In 2009, Gallogly got a phone call from international entrepreneur Len Blavatnik. He told the ConocoPhillips executive, “You’re coming to work for me, and you’re going to run my bankrupt company, LyondellBasell.”
At first Gallogly laughed. He had no intention of leaving ConocoPhillips for a company that held over $20 billion of debt and was a mess after two failed mergers. “It looked like it would be impossible to fix,” says Gallogly. “But later, that’s what intrigued me.”

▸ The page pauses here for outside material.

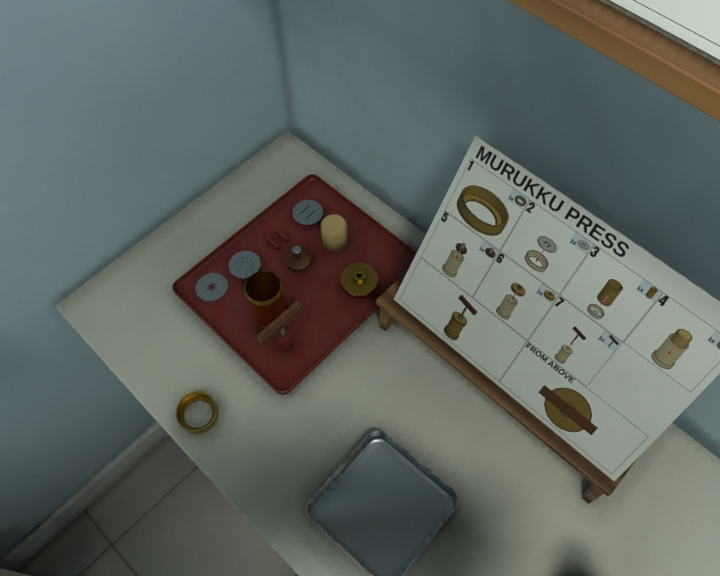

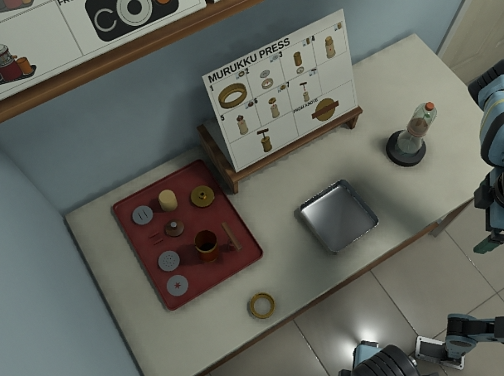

He left ConocoPhillips late one Friday evening and started with LyondellBasell early the next Monday. Within the first hour, he led a worldwide conference call with employees. He told them, “I did not come to help you get out of bankruptcy. We will do that, but that’s not why I’m here. I’m here to help make LyondellBasell the number one petrochemical company in the world.”
Gallogly is fond of paraphrasing a quote from 18th-century German writer Johann Wolfgang von Goethe, “Make no small dreams, for they have no power to move the hearts of men.”
“Employees weren’t going to get excited about just getting out of bankruptcy,” Gallogly says. “But if they shared in the dream of doing something that had never been done before – going from last place in the industry to first place – with everyone working together, amazing things could happen.
“It was the second-largest bankruptcy in history, right behind General Motors. While we were in bankruptcy, we were working on not only restructuring the company, but also growing it for the future. In 2010, we emerged from Chapter 11 and were listed at about $17 dollars a share on the New York Stock Exchange. Four years later, we were at $115 a share. We lit it up.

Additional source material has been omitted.